Even if the United States reforms and expands its immigration policies, the overall U.S. population could still shrink. Smart immigration policy can help the country prepare for such a future.
Immigrant innovation will be needed to help America maintain productivity with a smaller population and labor force. Immigrants are innovative and entrepreneurial. Nearly 45% of Fortune 500 companies were founded by immigrants or the children of immigrants. Innovative immigrants and the companies they start may be the ones to solve the productivity challenges that will arise if the population shrinks. Admitting more educated and innovative immigrants into the country now is likely to lead to the kind of innovations the United States will need in the future.

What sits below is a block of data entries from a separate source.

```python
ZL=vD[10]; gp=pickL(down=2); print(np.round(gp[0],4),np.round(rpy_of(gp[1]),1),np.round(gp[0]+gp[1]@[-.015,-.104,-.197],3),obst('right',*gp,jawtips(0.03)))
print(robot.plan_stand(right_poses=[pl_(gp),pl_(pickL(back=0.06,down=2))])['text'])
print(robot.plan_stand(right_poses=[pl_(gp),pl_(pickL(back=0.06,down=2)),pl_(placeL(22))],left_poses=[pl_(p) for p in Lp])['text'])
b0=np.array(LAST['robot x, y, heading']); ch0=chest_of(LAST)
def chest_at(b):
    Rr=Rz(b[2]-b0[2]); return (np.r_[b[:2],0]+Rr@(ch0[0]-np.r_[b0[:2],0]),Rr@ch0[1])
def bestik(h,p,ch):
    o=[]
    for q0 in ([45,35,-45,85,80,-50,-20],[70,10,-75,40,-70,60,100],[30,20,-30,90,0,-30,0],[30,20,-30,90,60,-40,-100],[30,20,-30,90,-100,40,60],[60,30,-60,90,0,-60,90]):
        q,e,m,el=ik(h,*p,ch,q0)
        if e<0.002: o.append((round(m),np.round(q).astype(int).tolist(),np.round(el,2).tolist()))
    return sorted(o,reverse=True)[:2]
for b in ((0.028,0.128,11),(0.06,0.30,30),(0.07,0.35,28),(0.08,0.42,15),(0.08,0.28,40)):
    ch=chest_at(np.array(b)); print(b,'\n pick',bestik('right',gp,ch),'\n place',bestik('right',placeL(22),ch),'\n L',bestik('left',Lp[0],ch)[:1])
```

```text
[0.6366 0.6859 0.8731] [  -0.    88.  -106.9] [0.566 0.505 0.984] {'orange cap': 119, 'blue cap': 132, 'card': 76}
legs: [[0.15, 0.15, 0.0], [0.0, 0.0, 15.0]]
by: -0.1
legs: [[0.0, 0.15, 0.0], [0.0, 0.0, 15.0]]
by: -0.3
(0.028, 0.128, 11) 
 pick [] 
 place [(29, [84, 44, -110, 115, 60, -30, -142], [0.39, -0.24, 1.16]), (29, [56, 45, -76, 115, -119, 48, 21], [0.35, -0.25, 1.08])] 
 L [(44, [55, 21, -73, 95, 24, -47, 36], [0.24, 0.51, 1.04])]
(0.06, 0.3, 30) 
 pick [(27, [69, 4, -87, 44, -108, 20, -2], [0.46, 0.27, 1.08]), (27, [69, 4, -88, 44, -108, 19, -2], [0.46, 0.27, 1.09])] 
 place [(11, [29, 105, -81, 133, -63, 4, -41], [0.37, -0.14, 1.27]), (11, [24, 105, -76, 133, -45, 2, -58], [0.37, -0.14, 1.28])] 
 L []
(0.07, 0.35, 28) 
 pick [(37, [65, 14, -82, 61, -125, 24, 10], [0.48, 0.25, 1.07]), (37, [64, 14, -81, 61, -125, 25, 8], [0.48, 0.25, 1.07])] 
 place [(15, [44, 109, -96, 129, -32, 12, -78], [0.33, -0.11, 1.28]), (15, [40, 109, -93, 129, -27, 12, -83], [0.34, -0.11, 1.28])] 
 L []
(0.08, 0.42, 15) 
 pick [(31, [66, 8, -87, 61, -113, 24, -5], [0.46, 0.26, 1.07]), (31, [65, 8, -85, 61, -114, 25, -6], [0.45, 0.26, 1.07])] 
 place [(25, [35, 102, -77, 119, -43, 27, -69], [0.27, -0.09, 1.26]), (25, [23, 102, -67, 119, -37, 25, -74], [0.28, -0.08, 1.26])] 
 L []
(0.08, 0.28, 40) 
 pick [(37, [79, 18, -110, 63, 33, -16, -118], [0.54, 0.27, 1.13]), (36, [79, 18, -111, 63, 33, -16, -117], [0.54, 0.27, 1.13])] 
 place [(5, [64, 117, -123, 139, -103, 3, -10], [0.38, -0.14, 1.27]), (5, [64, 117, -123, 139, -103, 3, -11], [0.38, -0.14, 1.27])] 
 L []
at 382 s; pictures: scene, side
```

Some Americans may argue that policy changes can encourage Americans to have more children. It’s possible those approaches will work as designed. But the data suggests such policies don’t work over the long term, and certainly Americans can’t rely on them to secure the future. Despite the best efforts of well-intentioned policymakers, the U.S. population is likely to decline. Americans deserve policymakers willing to consider every tool available to confront potential population decline, including welcoming more immigrants.
A modern immigration system can help ensure America’s prosperity, vitality, and security. Americans must demand Congress treat immigration seriously and deliver the kind of top-to-bottom reform that is desperately needed.